Not everyone wins in these deals. In New York, when the Yankees opened their new stadium in 2009, many longtime business owners were either displaced, or found themselves competing with the Yankees, whose new ballpark — located next to the old stadium in the Bronx — featured many more restaurants and shops. And according to a story in the Boston Globe last year by reporters from the Initiative for Investigative Reporting at Northeastern University, the Red Sox “increased their revenue by an estimated $45 million through the use of two streets that city officials handed over for a relative pittance: an average of $186,000 a year in lease fees.”

But the salutary effects of a big draw do seem to create opportunities that entrepreneurs can cash in on.
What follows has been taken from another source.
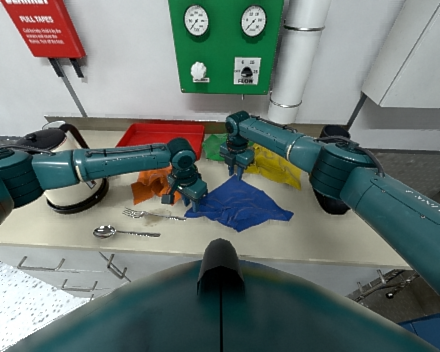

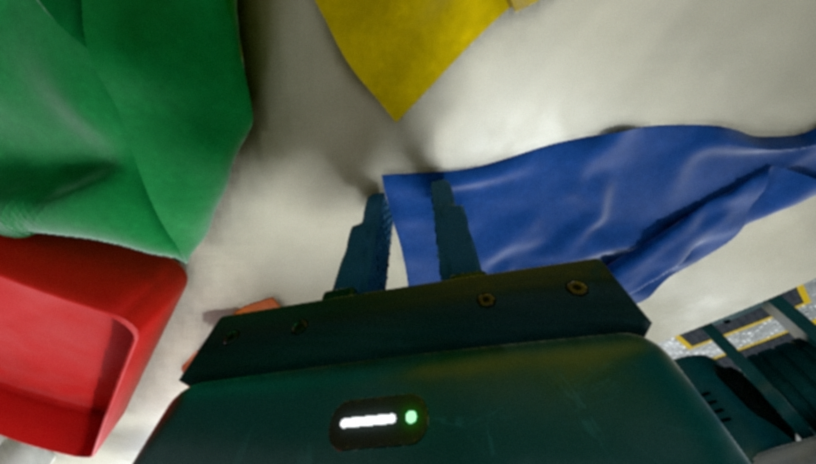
The changes a new ballpark can bring came home to Baltimore’s Kreitner about five years ago, when he stood out on Eutaw Street one night when the Yankees were in town and “The Lion King” was playing at the Hippodrome theatre down the street. “It gave the feeling of being in New York City,” he says. “People were walking everywhere. Restaurants were filled. Parking lots were filled. It was a very positive feeling for a central environment.”

“If you could go back 25 years and stand in the same spot,” he said, “you would not have seen people on the street, period, in the evening.”